A reação do Senado à decisão do ministro Gilmar Mendes desta quarta, de que apenas o procurador-geral da República pode pedir o impeachment de ministros do Supremo Tribunal Federal, pode vir na forma de mudanças na Lei do Impeachment, de 1950, de um projeto que estabelece um novo marco legal para crimes de responsabilidade no Brasil e da PEC que limita decisões monocráticas nos tribunais – inclusive no Supremo.

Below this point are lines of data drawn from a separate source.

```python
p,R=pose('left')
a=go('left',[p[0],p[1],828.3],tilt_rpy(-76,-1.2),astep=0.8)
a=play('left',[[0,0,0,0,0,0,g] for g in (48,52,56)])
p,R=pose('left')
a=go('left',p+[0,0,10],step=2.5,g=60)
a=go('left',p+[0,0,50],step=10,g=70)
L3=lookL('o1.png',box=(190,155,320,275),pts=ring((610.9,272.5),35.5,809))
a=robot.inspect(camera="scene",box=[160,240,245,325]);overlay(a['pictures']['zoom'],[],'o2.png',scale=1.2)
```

As três alternativas foram citadas por senadores e pelo presidente do Senado, Davi Alcolumbre, durante a tarde. Em discurso no plenário, Alcolumbre disse, irritado, que o Senado pode restituir “o direito de todo cidadão” pedir o impeachment de um ministro do Supremo.
“Essa foi uma escolha do legislador e, independentemente de concordarmos ou não com ela, precisa ser respeitada. Eventuais abusos no uso desse direito não podem levar à anulação desse comando legal, muito menos por meio de uma decisão judicial. Somente uma alteração legislativa seria capaz de rever os conceitos puramente legais, sob pena de grave ofensa constitucional à separação dos Poderes”, disse.
O líder da oposição no Senado, Rogério Marinho (PL-RN), afirmou que a medida representa uma “blindagem” aos ministros. Seu motivo seria o medo de que, em 2027, a oposição conquiste maioria no Senado e passe a ter condições políticas de abrir processos de impeachment contra integrantes do STF.